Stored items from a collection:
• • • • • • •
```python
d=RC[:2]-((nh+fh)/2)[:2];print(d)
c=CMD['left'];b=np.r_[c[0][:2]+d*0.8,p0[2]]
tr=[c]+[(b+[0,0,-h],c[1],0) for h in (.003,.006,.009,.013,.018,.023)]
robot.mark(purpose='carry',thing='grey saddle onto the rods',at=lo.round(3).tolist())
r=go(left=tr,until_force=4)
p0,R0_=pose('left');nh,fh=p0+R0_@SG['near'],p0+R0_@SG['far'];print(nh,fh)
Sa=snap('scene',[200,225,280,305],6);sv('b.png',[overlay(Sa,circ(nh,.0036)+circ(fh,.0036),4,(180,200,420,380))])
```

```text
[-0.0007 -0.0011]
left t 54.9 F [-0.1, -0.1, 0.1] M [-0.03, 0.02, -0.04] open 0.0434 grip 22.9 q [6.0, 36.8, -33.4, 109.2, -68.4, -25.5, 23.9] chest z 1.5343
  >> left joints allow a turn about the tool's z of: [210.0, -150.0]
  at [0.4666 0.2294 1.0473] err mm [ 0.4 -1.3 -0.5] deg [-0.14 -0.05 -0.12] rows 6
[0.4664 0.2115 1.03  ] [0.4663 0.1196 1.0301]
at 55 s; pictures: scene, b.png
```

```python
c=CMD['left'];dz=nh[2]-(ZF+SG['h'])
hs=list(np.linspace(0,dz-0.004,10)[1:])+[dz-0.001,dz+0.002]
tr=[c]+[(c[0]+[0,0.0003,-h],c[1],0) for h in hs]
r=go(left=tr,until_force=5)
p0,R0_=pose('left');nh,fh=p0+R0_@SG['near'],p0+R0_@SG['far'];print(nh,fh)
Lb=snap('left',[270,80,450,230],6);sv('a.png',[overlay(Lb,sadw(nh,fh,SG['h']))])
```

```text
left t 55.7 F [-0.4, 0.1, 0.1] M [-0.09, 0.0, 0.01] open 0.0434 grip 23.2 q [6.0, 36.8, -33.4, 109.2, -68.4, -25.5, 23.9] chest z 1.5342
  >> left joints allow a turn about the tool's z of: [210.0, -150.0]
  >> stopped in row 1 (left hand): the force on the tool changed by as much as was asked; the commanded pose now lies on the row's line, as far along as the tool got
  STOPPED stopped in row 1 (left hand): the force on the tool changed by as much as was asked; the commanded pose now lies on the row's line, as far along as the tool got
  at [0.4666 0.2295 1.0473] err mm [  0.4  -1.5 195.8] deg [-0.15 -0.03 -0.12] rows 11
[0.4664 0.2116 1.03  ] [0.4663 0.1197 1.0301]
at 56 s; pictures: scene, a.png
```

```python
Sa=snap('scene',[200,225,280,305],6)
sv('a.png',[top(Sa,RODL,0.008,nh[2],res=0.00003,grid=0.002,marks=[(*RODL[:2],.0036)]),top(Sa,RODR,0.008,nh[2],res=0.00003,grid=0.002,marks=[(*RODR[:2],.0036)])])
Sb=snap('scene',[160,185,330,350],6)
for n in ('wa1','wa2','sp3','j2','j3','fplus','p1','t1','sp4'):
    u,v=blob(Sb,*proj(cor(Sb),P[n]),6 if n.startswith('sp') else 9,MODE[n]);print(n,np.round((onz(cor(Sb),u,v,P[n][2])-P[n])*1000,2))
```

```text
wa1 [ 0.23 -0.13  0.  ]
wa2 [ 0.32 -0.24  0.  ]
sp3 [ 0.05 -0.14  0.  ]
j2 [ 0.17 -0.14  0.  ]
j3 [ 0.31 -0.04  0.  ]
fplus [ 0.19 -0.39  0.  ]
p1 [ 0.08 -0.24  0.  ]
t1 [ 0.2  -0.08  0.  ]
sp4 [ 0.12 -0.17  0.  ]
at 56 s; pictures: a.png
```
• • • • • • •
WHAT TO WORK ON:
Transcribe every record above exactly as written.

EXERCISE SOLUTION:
```python
d=RC[:2]-((nh+fh)/2)[:2];print(d)
c=CMD['left'];b=np.r_[c[0][:2]+d*0.8,p0[2]]
tr=[c]+[(b+[0,0,-h],c[1],0) for h in (.003,.006,.009,.013,.018,.023)]
robot.mark(purpose='carry',thing='grey saddle onto the rods',at=lo.round(3).tolist())
r=go(left=tr,until_force=4)
p0,R0_=pose('left');nh,fh=p0+R0_@SG['near'],p0+R0_@SG['far'];print(nh,fh)
Sa=snap('scene',[200,225,280,305],6);sv('b.png',[overlay(Sa,circ(nh,.0036)+circ(fh,.0036),4,(180,200,420,380))])
```

```text
[-0.0007 -0.0011]
left t 54.9 F [-0.1, -0.1, 0.1] M [-0.03, 0.02, -0.04] open 0.0434 grip 22.9 q [6.0, 36.8, -33.4, 109.2, -68.4, -25.5, 23.9] chest z 1.5343
  >> left joints allow a turn about the tool's z of: [210.0, -150.0]
  at [0.4666 0.2294 1.0473] err mm [ 0.4 -1.3 -0.5] deg [-0.14 -0.05 -0.12] rows 6
[0.4664 0.2115 1.03  ] [0.4663 0.1196 1.0301]
at 55 s; pictures: scene, b.png
```

```python
c=CMD['left'];dz=nh[2]-(ZF+SG['h'])
hs=list(np.linspace(0,dz-0.004,10)[1:])+[dz-0.001,dz+0.002]
tr=[c]+[(c[0]+[0,0.0003,-h],c[1],0) for h in hs]
r=go(left=tr,until_force=5)
p0,R0_=pose('left');nh,fh=p0+R0_@SG['near'],p0+R0_@SG['far'];print(nh,fh)
Lb=snap('left',[270,80,450,230],6);sv('a.png',[overlay(Lb,sadw(nh,fh,SG['h']))])
```

```text
left t 55.7 F [-0.4, 0.1, 0.1] M [-0.09, 0.0, 0.01] open 0.0434 grip 23.2 q [6.0, 36.8, -33.4, 109.2, -68.4, -25.5, 23.9] chest z 1.5342
  >> left joints allow a turn about the tool's z of: [210.0, -150.0]
  >> stopped in row 1 (left hand): the force on the tool changed by as much as was asked; the commanded pose now lies on the row's line, as far along as the tool got
  STOPPED stopped in row 1 (left hand): the force on the tool changed by as much as was asked; the commanded pose now lies on the row's line, as far along as the tool got
  at [0.4666 0.2295 1.0473] err mm [  0.4  -1.5 195.8] deg [-0.15 -0.03 -0.12] rows 11
[0.4664 0.2116 1.03  ] [0.4663 0.1197 1.0301]
at 56 s; pictures: scene, a.png
```

```python
Sa=snap('scene',[200,225,280,305],6)
sv('a.png',[top(Sa,RODL,0.008,nh[2],res=0.00003,grid=0.002,marks=[(*RODL[:2],.0036)]),top(Sa,RODR,0.008,nh[2],res=0.00003,grid=0.002,marks=[(*RODR[:2],.0036)])])
Sb=snap('scene',[160,185,330,350],6)
for n in ('wa1','wa2','sp3','j2','j3','fplus','p1','t1','sp4'):
    u,v=blob(Sb,*proj(cor(Sb),P[n]),6 if n.startswith('sp') else 9,MODE[n]);print(n,np.round((onz(cor(Sb),u,v,P[n][2])-P[n])*1000,2))
```

```text
wa1 [ 0.23 -0.13  0.  ]
wa2 [ 0.32 -0.24  0.  ]
sp3 [ 0.05 -0.14  0.  ]
j2 [ 0.17 -0.14  0.  ]
j3 [ 0.31 -0.04  0.  ]
fplus [ 0.19 -0.39  0.  ]
p1 [ 0.08 -0.24  0.  ]
t1 [ 0.2  -0.08  0.  ]
sp4 [ 0.12 -0.17  0.  ]
at 56 s; pictures: a.png
```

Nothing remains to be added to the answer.